Cooling company Accelsius has officially launched its new two-phase cooling system.

The company, which provides two-phase direct-to-chip liquid cooling systems, this week officially announced NeuCool, its in-rack solution. The company is taking orders now, with deployments planned to begin later this month.

Accelsius NeuCool
Accelsius' NeuCool cooling tech – Accelsius

Texas-based Accelsius was founded in 2022 by Innventure LLC. The company is commercializing technology developed by Nokia's Bell Labs.

The company says NeuCool offers capacity that has been tested beyond 1,500 watts per server chip (CPU, GPU, hot components), and is useful for AI and other intensive workloads. It says the system can offer a PUE of 1.08.

“Our team has worked tirelessly to prepare for this day,” said Josh Claman, Accelsius’ CEO. “Over the past several months, we’ve been finalizing development and testing, building out our partner network, taking orders, and scheduling deployments of our NeuCool systems as part of our Ascent Journey Program. Now we’re ready to expand engagements with partners and customers in person to show them this new era of cooling technology.”
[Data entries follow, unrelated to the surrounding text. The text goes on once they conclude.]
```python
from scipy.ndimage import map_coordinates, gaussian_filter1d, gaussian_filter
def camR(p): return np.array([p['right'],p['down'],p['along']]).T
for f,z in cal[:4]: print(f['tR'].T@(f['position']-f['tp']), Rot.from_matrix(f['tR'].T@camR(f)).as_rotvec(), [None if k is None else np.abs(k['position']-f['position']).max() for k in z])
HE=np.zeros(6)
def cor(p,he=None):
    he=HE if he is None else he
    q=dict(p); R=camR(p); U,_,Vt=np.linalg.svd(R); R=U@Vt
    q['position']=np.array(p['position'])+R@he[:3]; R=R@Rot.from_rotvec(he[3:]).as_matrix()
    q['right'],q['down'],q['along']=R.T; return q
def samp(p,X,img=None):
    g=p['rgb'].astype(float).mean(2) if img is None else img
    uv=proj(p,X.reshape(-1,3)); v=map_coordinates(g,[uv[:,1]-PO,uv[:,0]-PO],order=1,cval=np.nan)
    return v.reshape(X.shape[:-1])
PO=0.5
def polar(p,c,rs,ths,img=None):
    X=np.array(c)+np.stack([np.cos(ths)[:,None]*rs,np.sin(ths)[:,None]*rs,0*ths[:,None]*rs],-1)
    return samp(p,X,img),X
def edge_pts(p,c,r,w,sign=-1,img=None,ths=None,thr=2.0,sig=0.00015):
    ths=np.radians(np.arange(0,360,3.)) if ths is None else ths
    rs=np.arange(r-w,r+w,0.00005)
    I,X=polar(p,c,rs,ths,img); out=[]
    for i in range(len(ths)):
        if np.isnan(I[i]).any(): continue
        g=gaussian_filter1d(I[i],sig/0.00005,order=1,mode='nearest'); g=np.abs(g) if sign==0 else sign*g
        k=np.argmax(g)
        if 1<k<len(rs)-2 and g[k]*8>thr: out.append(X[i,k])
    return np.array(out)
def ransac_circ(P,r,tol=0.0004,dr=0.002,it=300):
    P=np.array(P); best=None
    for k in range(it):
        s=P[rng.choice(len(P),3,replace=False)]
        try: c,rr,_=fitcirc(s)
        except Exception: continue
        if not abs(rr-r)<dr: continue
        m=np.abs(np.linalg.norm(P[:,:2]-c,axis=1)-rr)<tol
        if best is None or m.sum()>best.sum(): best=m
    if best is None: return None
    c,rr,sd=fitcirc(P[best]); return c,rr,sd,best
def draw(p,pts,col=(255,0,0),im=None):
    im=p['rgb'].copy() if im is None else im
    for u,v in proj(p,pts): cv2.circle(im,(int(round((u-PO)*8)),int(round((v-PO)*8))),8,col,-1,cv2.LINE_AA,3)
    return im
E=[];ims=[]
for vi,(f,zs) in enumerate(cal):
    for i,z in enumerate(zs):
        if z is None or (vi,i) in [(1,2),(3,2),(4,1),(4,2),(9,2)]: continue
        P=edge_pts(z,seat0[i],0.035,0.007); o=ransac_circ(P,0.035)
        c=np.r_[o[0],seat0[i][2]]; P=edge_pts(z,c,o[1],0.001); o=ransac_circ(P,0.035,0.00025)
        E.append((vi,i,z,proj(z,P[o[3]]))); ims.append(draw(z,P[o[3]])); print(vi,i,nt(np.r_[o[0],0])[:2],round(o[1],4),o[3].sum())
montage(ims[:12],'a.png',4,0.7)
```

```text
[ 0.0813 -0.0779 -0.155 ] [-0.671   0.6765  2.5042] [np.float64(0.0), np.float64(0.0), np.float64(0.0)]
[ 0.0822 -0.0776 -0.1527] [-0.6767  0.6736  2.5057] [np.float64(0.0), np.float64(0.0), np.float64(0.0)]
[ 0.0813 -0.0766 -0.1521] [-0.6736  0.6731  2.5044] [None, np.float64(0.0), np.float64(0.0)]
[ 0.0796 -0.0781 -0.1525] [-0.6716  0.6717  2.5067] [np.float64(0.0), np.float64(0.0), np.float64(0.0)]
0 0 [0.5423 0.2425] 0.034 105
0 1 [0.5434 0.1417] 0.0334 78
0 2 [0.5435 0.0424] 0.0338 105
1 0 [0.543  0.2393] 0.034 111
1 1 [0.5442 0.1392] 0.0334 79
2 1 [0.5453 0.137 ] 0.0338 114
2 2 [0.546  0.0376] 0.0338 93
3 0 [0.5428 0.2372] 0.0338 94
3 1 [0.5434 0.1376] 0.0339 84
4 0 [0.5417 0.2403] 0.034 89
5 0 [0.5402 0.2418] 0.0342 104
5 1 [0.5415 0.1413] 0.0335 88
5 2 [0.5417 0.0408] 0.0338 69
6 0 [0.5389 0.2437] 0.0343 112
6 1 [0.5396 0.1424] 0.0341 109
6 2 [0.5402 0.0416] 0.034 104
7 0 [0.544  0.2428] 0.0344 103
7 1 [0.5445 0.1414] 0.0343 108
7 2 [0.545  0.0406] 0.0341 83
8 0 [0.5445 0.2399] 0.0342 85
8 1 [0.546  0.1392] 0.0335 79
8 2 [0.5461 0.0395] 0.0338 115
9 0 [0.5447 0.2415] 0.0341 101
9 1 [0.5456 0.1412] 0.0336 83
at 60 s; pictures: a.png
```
NeuCool’s system sees vaporators (also known as cold plates) mounted directly to targeted hot-spot chips. Dielectric refrigerant flows through the vaporators, where it nucleates into a vapor, which then travels to a CDU and condenses back into a liquid in a closed-loop system, then returning to the vaporator for additional cooling.

Direct-to-chip systems usually rely on water, which has a high heat capacity, but Accelsius is using a dielectric coolant, and allowing it to boil in the circulating system, to remove more heat.

Accelsius said NeuCool’s modular design enables integration into existing data center facilities via water-cooled doors, dry coolers, or other heat rejection methods.

The NeuCool technology was acquired from Nokia's Bell Labs, where it had been developed for five years, but not productized. No Bell Labs staff came to Accelsius.

The company announced it was conducting on-site field trials of its system late last year.

Earlier this month, Accelsius announced a partnership with OptiCool to develop waterless, direct-to-chip liquid cooling systems.